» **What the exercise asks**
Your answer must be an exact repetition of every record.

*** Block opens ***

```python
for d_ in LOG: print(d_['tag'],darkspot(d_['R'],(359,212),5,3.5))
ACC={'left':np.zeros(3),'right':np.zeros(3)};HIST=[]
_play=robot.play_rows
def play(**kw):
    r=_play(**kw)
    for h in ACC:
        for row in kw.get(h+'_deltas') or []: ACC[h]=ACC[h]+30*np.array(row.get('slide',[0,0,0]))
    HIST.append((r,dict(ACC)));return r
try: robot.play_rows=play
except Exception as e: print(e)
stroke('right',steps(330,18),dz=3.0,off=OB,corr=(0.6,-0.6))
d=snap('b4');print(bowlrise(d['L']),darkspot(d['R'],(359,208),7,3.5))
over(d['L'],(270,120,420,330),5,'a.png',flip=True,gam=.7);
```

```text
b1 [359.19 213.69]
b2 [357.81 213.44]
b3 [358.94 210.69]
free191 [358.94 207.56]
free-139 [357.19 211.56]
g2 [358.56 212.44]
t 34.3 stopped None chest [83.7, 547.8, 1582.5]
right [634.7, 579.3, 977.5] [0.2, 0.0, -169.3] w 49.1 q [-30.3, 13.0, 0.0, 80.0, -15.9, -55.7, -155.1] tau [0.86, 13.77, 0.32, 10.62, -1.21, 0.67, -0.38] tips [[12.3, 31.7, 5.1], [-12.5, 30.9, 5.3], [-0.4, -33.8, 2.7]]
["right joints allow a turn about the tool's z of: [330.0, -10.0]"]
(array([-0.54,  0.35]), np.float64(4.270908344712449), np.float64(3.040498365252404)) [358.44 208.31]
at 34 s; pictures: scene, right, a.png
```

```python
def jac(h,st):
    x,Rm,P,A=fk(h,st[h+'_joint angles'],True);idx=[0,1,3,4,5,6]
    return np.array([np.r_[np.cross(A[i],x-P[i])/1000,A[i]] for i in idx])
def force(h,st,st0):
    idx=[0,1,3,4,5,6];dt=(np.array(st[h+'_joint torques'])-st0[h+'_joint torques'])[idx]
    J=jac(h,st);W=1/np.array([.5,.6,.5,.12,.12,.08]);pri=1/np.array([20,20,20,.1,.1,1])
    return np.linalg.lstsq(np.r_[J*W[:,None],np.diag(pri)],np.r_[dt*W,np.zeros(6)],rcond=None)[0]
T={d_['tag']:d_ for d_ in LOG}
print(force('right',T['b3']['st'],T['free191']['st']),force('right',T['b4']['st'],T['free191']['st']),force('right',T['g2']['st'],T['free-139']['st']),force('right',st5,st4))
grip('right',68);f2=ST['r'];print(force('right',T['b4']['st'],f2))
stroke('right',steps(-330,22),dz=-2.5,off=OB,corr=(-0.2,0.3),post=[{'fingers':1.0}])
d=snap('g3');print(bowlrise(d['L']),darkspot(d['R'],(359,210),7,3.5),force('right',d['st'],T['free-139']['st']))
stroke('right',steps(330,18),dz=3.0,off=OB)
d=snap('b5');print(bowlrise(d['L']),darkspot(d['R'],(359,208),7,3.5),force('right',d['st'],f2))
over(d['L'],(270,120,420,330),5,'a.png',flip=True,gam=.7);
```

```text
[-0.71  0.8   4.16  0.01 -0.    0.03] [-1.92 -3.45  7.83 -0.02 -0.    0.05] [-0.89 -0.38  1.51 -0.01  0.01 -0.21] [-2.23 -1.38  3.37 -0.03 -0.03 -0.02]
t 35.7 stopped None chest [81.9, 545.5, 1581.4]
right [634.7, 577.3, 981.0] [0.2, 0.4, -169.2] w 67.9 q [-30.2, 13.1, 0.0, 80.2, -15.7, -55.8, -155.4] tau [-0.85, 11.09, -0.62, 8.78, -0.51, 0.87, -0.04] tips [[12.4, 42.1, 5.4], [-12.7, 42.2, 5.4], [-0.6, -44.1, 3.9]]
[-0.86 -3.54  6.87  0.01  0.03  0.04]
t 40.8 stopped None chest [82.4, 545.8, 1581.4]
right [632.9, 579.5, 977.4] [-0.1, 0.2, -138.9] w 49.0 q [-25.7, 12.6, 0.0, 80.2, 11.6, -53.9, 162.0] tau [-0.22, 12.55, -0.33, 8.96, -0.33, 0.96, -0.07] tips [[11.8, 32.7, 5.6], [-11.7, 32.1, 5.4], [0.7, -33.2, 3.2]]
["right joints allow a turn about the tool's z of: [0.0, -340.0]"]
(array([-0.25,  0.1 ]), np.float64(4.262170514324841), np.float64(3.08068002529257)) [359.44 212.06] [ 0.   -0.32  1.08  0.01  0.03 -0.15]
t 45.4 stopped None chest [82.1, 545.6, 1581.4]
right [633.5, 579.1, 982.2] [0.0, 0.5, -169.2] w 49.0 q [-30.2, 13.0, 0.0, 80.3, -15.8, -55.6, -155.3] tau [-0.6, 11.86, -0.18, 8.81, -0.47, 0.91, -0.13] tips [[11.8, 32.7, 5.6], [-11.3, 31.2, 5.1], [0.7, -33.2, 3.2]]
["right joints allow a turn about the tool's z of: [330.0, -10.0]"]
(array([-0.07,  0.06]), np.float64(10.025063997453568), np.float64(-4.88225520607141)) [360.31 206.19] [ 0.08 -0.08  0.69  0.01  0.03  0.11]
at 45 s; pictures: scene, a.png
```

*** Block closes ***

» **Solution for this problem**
```python
for d_ in LOG: print(d_['tag'],darkspot(d_['R'],(359,212),5,3.5))
ACC={'left':np.zeros(3),'right':np.zeros(3)};HIST=[]
_play=robot.play_rows
def play(**kw):
    r=_play(**kw)
    for h in ACC:
        for row in kw.get(h+'_deltas') or []: ACC[h]=ACC[h]+30*np.array(row.get('slide',[0,0,0]))
    HIST.append((r,dict(ACC)));return r
try: robot.play_rows=play
except Exception as e: print(e)
stroke('right',steps(330,18),dz=3.0,off=OB,corr=(0.6,-0.6))
d=snap('b4');print(bowlrise(d['L']),darkspot(d['R'],(359,208),7,3.5))
over(d['L'],(270,120,420,330),5,'a.png',flip=True,gam=.7);
```

```text
b1 [359.19 213.69]
b2 [357.81 213.44]
b3 [358.94 210.69]
free191 [358.94 207.56]
free-139 [357.19 211.56]
g2 [358.56 212.44]
t 34.3 stopped None chest [83.7, 547.8, 1582.5]
right [634.7, 579.3, 977.5] [0.2, 0.0, -169.3] w 49.1 q [-30.3, 13.0, 0.0, 80.0, -15.9, -55.7, -155.1] tau [0.86, 13.77, 0.32, 10.62, -1.21, 0.67, -0.38] tips [[12.3, 31.7, 5.1], [-12.5, 30.9, 5.3], [-0.4, -33.8, 2.7]]
["right joints allow a turn about the tool's z of: [330.0, -10.0]"]
(array([-0.54,  0.35]), np.float64(4.270908344712449), np.float64(3.040498365252404)) [358.44 208.31]
at 34 s; pictures: scene, right, a.png
```

```python
def jac(h,st):
    x,Rm,P,A=fk(h,st[h+'_joint angles'],True);idx=[0,1,3,4,5,6]
    return np.array([np.r_[np.cross(A[i],x-P[i])/1000,A[i]] for i in idx])
def force(h,st,st0):
    idx=[0,1,3,4,5,6];dt=(np.array(st[h+'_joint torques'])-st0[h+'_joint torques'])[idx]
    J=jac(h,st);W=1/np.array([.5,.6,.5,.12,.12,.08]);pri=1/np.array([20,20,20,.1,.1,1])
    return np.linalg.lstsq(np.r_[J*W[:,None],np.diag(pri)],np.r_[dt*W,np.zeros(6)],rcond=None)[0]
T={d_['tag']:d_ for d_ in LOG}
print(force('right',T['b3']['st'],T['free191']['st']),force('right',T['b4']['st'],T['free191']['st']),force('right',T['g2']['st'],T['free-139']['st']),force('right',st5,st4))
grip('right',68);f2=ST['r'];print(force('right',T['b4']['st'],f2))
stroke('right',steps(-330,22),dz=-2.5,off=OB,corr=(-0.2,0.3),post=[{'fingers':1.0}])
d=snap('g3');print(bowlrise(d['L']),darkspot(d['R'],(359,210),7,3.5),force('right',d['st'],T['free-139']['st']))
stroke('right',steps(330,18),dz=3.0,off=OB)
d=snap('b5');print(bowlrise(d['L']),darkspot(d['R'],(359,208),7,3.5),force('right',d['st'],f2))
over(d['L'],(270,120,420,330),5,'a.png',flip=True,gam=.7);
```

```text
[-0.71  0.8   4.16  0.01 -0.    0.03] [-1.92 -3.45  7.83 -0.02 -0.    0.05] [-0.89 -0.38  1.51 -0.01  0.01 -0.21] [-2.23 -1.38  3.37 -0.03 -0.03 -0.02]
t 35.7 stopped None chest [81.9, 545.5, 1581.4]
right [634.7, 577.3, 981.0] [0.2, 0.4, -169.2] w 67.9 q [-30.2, 13.1, 0.0, 80.2, -15.7, -55.8, -155.4] tau [-0.85, 11.09, -0.62, 8.78, -0.51, 0.87, -0.04] tips [[12.4, 42.1, 5.4], [-12.7, 42.2, 5.4], [-0.6, -44.1, 3.9]]
[-0.86 -3.54  6.87  0.01  0.03  0.04]
t 40.8 stopped None chest [82.4, 545.8, 1581.4]
right [632.9, 579.5, 977.4] [-0.1, 0.2, -138.9] w 49.0 q [-25.7, 12.6, 0.0, 80.2, 11.6, -53.9, 162.0] tau [-0.22, 12.55, -0.33, 8.96, -0.33, 0.96, -0.07] tips [[11.8, 32.7, 5.6], [-11.7, 32.1, 5.4], [0.7, -33.2, 3.2]]
["right joints allow a turn about the tool's z of: [0.0, -340.0]"]
(array([-0.25,  0.1 ]), np.float64(4.262170514324841), np.float64(3.08068002529257)) [359.44 212.06] [ 0.   -0.32  1.08  0.01  0.03 -0.15]
t 45.4 stopped None chest [82.1, 545.6, 1581.4]
right [633.5, 579.1, 982.2] [0.0, 0.5, -169.2] w 49.0 q [-30.2, 13.0, 0.0, 80.3, -15.8, -55.6, -155.3] tau [-0.6, 11.86, -0.18, 8.81, -0.47, 0.91, -0.13] tips [[11.8, 32.7, 5.6], [-11.3, 31.2, 5.1], [0.7, -33.2, 3.2]]
["right joints allow a turn about the tool's z of: [330.0, -10.0]"]
(array([-0.07,  0.06]), np.float64(10.025063997453568), np.float64(-4.88225520607141)) [360.31 206.19] [ 0.08 -0.08  0.69  0.01  0.03  0.11]
at 45 s; pictures: scene, a.png
```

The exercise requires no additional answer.